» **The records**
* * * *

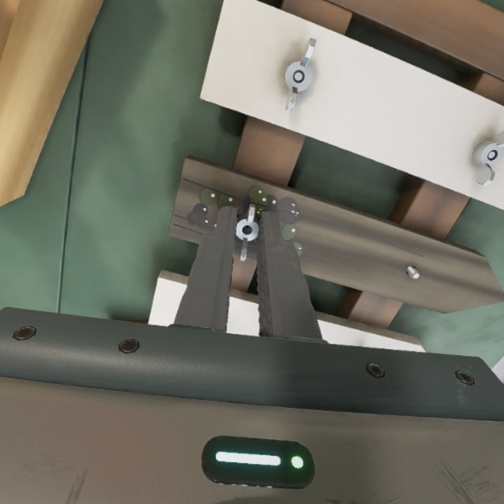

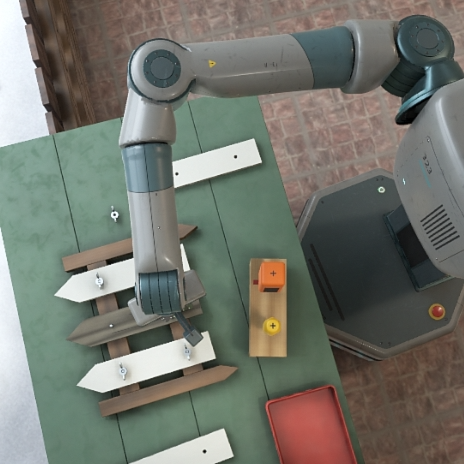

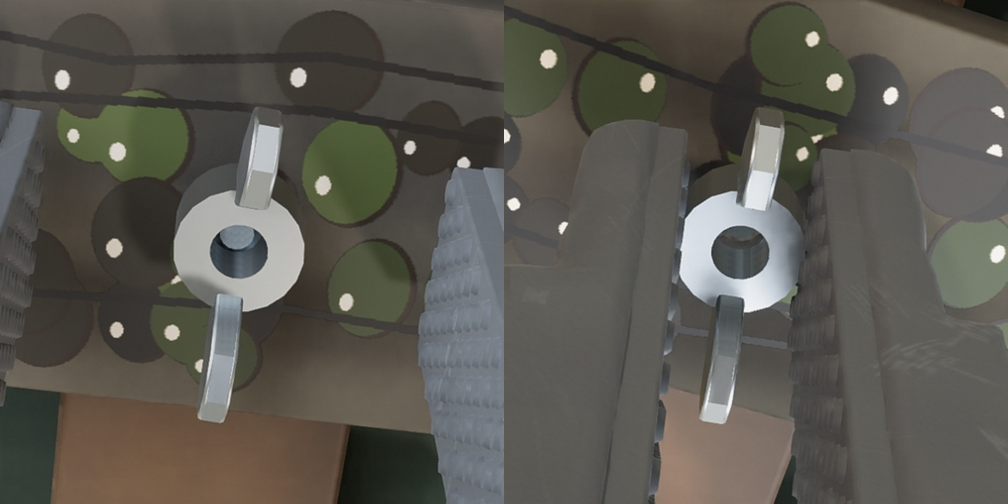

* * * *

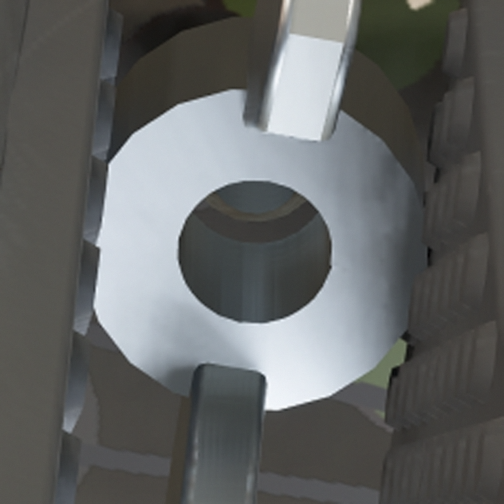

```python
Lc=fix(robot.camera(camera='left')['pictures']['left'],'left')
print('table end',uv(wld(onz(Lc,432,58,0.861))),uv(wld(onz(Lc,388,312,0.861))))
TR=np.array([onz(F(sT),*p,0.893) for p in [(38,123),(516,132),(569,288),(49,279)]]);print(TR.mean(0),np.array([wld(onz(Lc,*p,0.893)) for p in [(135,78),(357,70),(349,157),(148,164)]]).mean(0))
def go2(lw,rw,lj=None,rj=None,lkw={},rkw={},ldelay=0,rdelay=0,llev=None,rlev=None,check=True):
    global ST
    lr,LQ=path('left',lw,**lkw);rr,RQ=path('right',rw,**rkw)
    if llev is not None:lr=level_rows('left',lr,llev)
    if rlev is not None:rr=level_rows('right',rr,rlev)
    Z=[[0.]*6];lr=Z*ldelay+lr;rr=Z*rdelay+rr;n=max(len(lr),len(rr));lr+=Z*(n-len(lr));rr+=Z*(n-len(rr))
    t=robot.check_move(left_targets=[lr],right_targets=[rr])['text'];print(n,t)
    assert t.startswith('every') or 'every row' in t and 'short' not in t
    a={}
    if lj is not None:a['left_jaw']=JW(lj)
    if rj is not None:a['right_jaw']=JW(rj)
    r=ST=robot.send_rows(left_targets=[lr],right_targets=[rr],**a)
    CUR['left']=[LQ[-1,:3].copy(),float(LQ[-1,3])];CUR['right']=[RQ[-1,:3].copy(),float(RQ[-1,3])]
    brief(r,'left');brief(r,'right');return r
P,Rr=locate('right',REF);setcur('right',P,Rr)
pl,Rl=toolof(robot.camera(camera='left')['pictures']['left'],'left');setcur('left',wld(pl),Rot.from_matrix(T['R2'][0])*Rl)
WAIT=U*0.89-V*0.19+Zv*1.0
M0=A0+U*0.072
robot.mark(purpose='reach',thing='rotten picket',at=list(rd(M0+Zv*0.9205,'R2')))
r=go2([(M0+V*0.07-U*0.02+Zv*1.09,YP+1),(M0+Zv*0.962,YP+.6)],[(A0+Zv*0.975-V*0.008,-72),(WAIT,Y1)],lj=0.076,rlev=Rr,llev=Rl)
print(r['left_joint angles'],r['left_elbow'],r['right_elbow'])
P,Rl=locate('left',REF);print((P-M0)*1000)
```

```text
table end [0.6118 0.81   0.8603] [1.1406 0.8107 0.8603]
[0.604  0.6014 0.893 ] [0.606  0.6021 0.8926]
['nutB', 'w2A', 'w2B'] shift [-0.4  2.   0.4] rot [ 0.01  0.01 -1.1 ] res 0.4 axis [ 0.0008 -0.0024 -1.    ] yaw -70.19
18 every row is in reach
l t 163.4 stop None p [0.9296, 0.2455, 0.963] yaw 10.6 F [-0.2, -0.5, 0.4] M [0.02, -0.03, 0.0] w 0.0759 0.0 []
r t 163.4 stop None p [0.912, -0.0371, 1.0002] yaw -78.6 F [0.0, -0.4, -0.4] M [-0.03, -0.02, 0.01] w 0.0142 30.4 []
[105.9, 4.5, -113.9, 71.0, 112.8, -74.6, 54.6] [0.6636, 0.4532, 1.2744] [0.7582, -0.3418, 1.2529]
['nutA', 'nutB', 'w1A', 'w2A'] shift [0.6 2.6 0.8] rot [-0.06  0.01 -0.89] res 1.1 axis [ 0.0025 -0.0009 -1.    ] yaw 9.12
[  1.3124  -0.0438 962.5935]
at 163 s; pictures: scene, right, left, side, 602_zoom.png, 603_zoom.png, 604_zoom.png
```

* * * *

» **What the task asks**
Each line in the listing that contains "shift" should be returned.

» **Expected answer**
['nutB', 'w2A', 'w2B'] shift [-0.4  2.   0.4] rot [ 0.01  0.01 -1.1 ] res 0.4 axis [ 0.0008 -0.0024 -1.    ] yaw -70.19
['nutA', 'nutB', 'w1A', 'w2A'] shift [0.6 2.6 0.8] rot [-0.06  0.01 -0.89] res 1.1 axis [ 0.0025 -0.0009 -1.    ] yaw 9.12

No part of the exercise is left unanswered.